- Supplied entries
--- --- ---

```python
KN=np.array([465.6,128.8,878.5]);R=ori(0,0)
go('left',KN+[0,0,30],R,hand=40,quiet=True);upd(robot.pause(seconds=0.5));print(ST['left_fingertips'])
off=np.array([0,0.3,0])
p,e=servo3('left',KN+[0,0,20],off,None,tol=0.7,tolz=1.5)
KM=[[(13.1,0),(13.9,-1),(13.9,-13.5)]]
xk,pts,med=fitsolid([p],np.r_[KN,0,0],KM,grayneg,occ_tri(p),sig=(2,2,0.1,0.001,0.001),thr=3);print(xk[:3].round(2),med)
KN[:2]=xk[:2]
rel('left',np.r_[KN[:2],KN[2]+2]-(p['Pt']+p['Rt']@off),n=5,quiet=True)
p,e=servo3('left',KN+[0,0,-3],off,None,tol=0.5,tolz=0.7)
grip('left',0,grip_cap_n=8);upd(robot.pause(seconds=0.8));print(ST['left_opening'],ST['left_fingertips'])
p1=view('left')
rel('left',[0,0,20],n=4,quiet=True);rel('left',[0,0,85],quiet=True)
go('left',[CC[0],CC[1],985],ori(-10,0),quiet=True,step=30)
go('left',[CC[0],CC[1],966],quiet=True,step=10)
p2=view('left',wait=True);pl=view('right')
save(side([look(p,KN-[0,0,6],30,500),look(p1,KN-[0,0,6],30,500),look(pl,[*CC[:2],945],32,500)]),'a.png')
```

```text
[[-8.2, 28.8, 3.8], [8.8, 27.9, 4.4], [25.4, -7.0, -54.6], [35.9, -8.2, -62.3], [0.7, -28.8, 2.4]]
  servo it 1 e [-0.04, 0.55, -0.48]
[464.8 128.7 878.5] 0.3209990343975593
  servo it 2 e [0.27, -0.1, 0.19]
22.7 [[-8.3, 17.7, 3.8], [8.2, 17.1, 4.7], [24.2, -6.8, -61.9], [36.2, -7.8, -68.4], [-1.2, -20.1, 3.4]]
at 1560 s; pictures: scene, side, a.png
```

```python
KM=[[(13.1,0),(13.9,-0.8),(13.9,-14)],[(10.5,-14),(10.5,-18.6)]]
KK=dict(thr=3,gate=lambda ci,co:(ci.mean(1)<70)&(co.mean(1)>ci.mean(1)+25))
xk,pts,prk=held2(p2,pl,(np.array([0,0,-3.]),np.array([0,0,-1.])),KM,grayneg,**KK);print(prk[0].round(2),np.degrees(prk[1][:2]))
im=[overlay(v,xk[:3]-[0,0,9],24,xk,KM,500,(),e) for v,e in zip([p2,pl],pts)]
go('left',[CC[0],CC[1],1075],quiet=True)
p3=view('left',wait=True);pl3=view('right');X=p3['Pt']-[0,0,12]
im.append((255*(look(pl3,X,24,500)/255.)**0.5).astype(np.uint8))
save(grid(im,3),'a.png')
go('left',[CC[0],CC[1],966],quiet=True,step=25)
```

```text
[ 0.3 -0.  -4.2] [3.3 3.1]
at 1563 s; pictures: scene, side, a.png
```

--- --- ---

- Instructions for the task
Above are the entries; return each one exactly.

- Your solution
```python
KN=np.array([465.6,128.8,878.5]);R=ori(0,0)
go('left',KN+[0,0,30],R,hand=40,quiet=True);upd(robot.pause(seconds=0.5));print(ST['left_fingertips'])
off=np.array([0,0.3,0])
p,e=servo3('left',KN+[0,0,20],off,None,tol=0.7,tolz=1.5)
KM=[[(13.1,0),(13.9,-1),(13.9,-13.5)]]
xk,pts,med=fitsolid([p],np.r_[KN,0,0],KM,grayneg,occ_tri(p),sig=(2,2,0.1,0.001,0.001),thr=3);print(xk[:3].round(2),med)
KN[:2]=xk[:2]
rel('left',np.r_[KN[:2],KN[2]+2]-(p['Pt']+p['Rt']@off),n=5,quiet=True)
p,e=servo3('left',KN+[0,0,-3],off,None,tol=0.5,tolz=0.7)
grip('left',0,grip_cap_n=8);upd(robot.pause(seconds=0.8));print(ST['left_opening'],ST['left_fingertips'])
p1=view('left')
rel('left',[0,0,20],n=4,quiet=True);rel('left',[0,0,85],quiet=True)
go('left',[CC[0],CC[1],985],ori(-10,0),quiet=True,step=30)
go('left',[CC[0],CC[1],966],quiet=True,step=10)
p2=view('left',wait=True);pl=view('right')
save(side([look(p,KN-[0,0,6],30,500),look(p1,KN-[0,0,6],30,500),look(pl,[*CC[:2],945],32,500)]),'a.png')
```

```text
[[-8.2, 28.8, 3.8], [8.8, 27.9, 4.4], [25.4, -7.0, -54.6], [35.9, -8.2, -62.3], [0.7, -28.8, 2.4]]
  servo it 1 e [-0.04, 0.55, -0.48]
[464.8 128.7 878.5] 0.3209990343975593
  servo it 2 e [0.27, -0.1, 0.19]
22.7 [[-8.3, 17.7, 3.8], [8.2, 17.1, 4.7], [24.2, -6.8, -61.9], [36.2, -7.8, -68.4], [-1.2, -20.1, 3.4]]
at 1560 s; pictures: scene, side, a.png
```

```python
KM=[[(13.1,0),(13.9,-0.8),(13.9,-14)],[(10.5,-14),(10.5,-18.6)]]
KK=dict(thr=3,gate=lambda ci,co:(ci.mean(1)<70)&(co.mean(1)>ci.mean(1)+25))
xk,pts,prk=held2(p2,pl,(np.array([0,0,-3.]),np.array([0,0,-1.])),KM,grayneg,**KK);print(prk[0].round(2),np.degrees(prk[1][:2]))
im=[overlay(v,xk[:3]-[0,0,9],24,xk,KM,500,(),e) for v,e in zip([p2,pl],pts)]
go('left',[CC[0],CC[1],1075],quiet=True)
p3=view('left',wait=True);pl3=view('right');X=p3['Pt']-[0,0,12]
im.append((255*(look(pl3,X,24,500)/255.)**0.5).astype(np.uint8))
save(grid(im,3),'a.png')
go('left',[CC[0],CC[1],966],quiet=True,step=25)
```

```text
[ 0.3 -0.  -4.2] [3.3 3.1]
at 1563 s; pictures: scene, side, a.png
```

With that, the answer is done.